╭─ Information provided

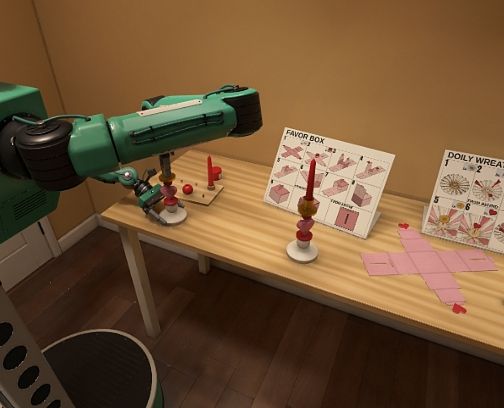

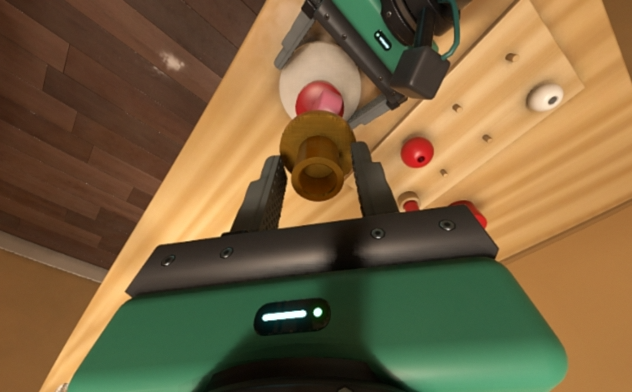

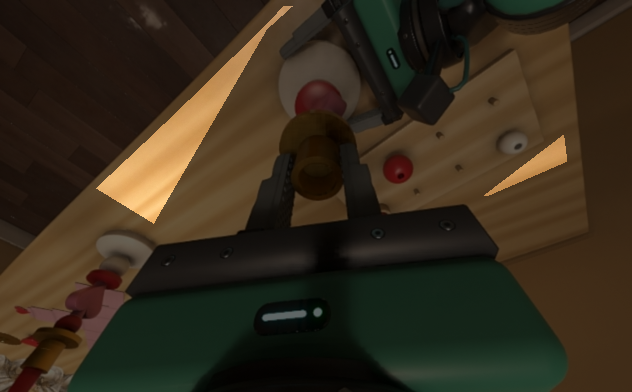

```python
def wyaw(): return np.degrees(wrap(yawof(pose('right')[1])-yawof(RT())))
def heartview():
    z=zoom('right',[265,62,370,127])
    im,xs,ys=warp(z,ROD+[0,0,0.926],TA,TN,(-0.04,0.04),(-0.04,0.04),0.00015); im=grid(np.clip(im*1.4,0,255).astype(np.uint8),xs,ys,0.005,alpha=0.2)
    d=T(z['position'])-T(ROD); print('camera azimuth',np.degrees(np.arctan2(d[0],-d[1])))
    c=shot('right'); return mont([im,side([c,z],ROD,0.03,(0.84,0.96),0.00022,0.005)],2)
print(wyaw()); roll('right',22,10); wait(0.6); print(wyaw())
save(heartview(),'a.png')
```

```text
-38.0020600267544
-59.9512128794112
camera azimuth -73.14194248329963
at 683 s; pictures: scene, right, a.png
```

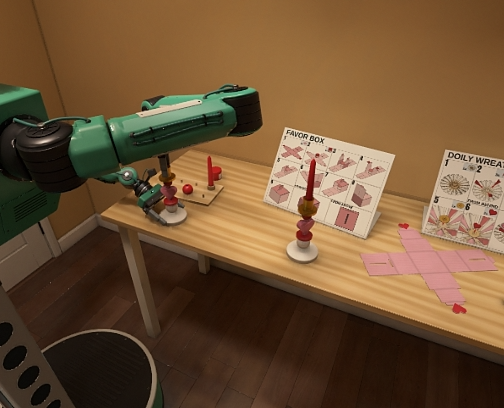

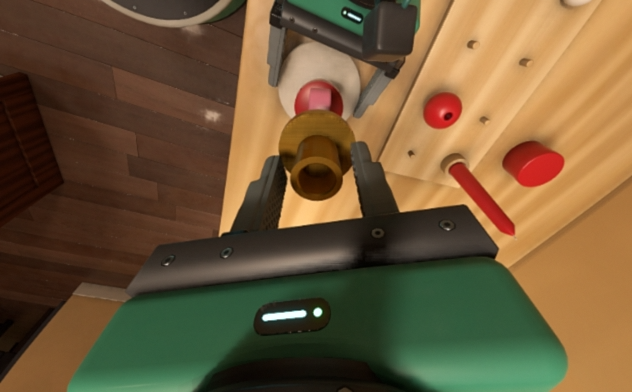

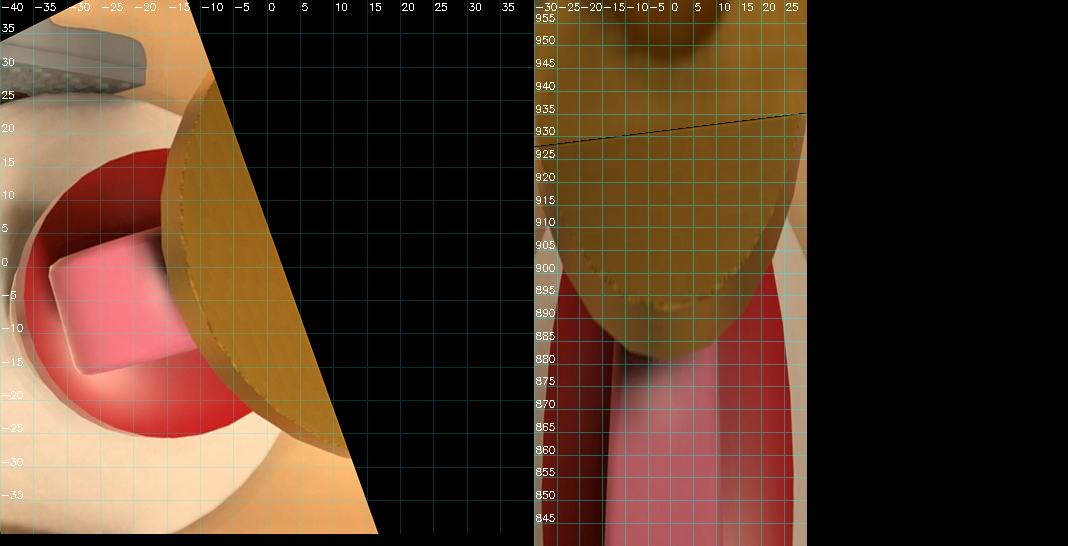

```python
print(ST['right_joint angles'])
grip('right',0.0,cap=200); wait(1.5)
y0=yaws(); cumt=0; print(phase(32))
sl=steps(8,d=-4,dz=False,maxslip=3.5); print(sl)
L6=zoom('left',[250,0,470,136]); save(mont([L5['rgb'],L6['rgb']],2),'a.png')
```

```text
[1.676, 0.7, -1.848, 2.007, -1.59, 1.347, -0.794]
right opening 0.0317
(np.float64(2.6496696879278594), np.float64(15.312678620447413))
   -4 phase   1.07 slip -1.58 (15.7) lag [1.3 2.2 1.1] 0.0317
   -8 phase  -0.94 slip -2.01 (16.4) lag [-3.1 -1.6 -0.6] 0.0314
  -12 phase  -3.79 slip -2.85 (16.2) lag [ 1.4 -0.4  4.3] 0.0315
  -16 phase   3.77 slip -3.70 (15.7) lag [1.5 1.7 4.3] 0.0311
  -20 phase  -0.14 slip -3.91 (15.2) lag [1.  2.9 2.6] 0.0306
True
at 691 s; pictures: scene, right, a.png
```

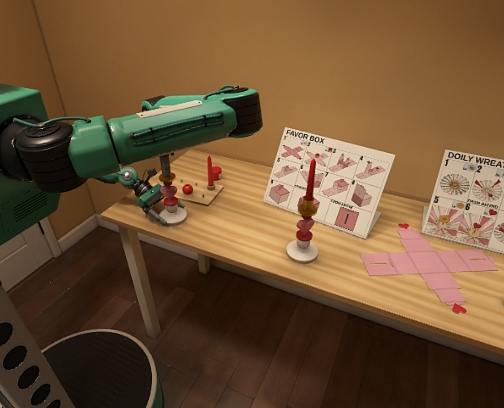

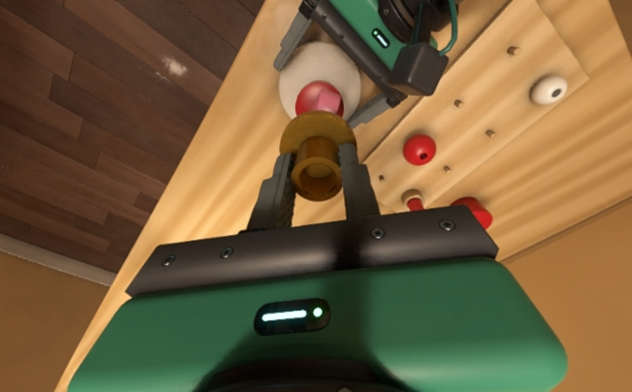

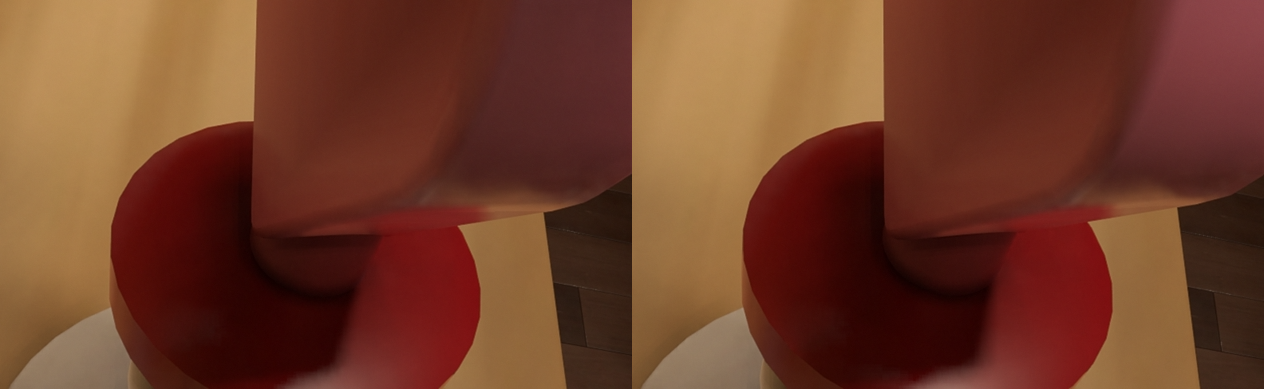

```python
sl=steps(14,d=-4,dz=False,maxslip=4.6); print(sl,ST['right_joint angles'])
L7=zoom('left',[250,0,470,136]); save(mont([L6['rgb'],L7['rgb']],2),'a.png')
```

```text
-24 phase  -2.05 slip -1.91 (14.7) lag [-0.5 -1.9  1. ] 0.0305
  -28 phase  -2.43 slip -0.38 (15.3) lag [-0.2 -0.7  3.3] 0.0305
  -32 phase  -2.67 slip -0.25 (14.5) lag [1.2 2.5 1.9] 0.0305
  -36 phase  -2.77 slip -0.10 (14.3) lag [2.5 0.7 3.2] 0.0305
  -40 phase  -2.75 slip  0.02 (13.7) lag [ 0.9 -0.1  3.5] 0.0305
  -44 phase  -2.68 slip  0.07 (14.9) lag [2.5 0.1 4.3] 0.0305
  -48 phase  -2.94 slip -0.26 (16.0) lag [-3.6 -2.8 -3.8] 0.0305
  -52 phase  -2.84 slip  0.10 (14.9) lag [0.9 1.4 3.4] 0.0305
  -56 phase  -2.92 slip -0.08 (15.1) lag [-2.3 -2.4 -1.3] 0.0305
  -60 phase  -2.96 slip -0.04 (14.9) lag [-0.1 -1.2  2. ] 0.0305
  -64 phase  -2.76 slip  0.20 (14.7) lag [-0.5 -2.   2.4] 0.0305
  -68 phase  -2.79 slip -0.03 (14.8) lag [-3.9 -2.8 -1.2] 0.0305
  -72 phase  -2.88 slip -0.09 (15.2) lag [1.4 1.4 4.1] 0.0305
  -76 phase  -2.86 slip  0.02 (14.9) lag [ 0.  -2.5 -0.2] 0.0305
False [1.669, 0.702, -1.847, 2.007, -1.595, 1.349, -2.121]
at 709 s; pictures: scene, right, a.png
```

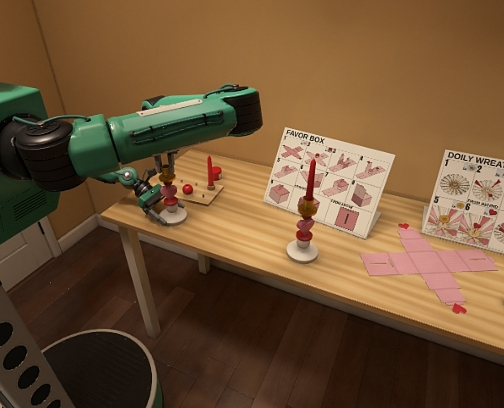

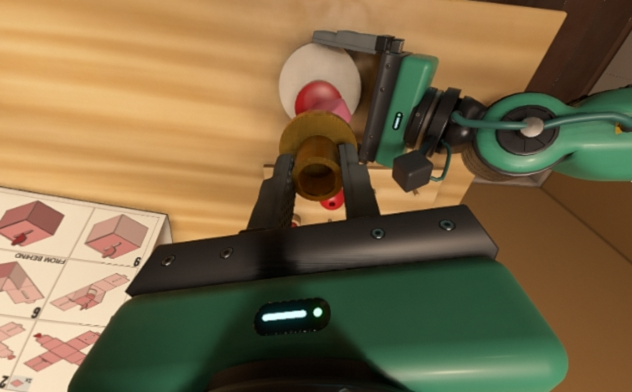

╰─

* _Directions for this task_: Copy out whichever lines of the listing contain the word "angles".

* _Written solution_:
print(ST['right_joint angles'])
sl=steps(14,d=-4,dz=False,maxslip=4.6); print(sl,ST['right_joint angles'])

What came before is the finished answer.